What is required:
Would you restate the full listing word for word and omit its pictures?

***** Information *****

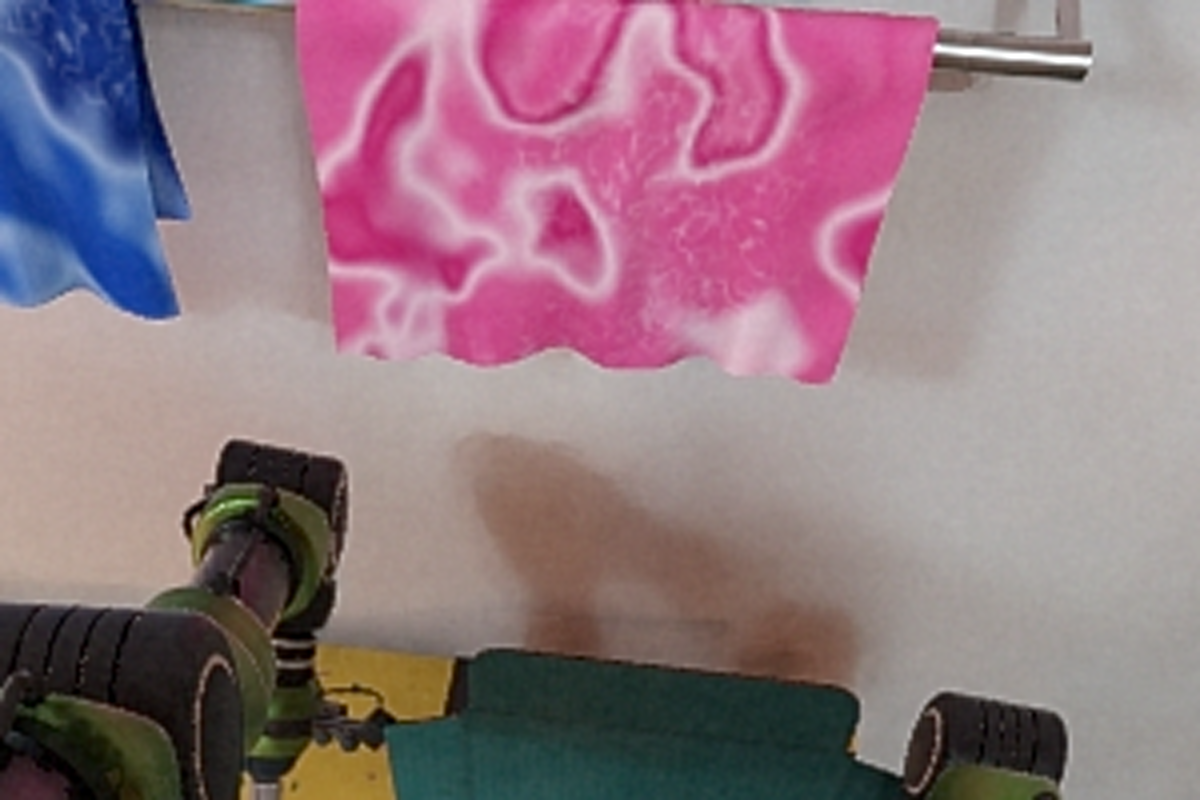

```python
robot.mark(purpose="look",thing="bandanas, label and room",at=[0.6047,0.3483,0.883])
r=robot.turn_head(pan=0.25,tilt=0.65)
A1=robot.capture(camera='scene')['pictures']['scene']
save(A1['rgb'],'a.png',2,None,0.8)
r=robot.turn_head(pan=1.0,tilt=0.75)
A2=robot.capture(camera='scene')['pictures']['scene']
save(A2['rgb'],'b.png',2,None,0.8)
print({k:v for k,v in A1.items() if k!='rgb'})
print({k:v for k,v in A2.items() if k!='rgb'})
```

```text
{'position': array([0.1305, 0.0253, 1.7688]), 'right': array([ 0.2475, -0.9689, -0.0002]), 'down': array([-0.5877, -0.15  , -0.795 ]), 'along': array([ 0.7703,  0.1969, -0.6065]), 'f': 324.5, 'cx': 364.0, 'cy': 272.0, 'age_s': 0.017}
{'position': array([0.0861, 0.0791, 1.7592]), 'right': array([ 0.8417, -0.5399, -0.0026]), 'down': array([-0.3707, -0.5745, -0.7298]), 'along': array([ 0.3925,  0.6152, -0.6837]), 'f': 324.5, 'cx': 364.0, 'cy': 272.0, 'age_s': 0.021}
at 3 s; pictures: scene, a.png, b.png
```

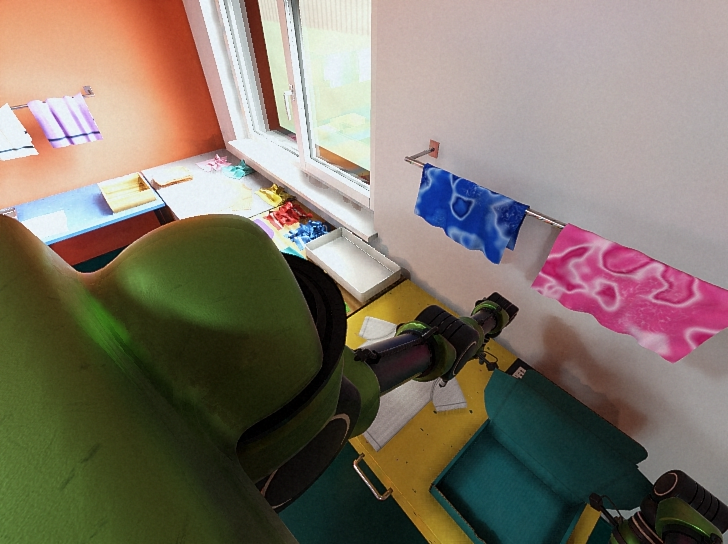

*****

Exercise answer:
```python
robot.mark(purpose="look",thing="bandanas, label and room",at=[0.6047,0.3483,0.883])
r=robot.turn_head(pan=0.25,tilt=0.65)
A1=robot.capture(camera='scene')['pictures']['scene']
save(A1['rgb'],'a.png',2,None,0.8)
r=robot.turn_head(pan=1.0,tilt=0.75)
A2=robot.capture(camera='scene')['pictures']['scene']
save(A2['rgb'],'b.png',2,None,0.8)
print({k:v for k,v in A1.items() if k!='rgb'})
print({k:v for k,v in A2.items() if k!='rgb'})
```

```text
{'position': array([0.1305, 0.0253, 1.7688]), 'right': array([ 0.2475, -0.9689, -0.0002]), 'down': array([-0.5877, -0.15  , -0.795 ]), 'along': array([ 0.7703,  0.1969, -0.6065]), 'f': 324.5, 'cx': 364.0, 'cy': 272.0, 'age_s': 0.017}
{'position': array([0.0861, 0.0791, 1.7592]), 'right': array([ 0.8417, -0.5399, -0.0026]), 'down': array([-0.3707, -0.5745, -0.7298]), 'along': array([ 0.3925,  0.6152, -0.6837]), 'f': 324.5, 'cx': 364.0, 'cy': 272.0, 'age_s': 0.021}
at 3 s; pictures: scene, a.png, b.png
```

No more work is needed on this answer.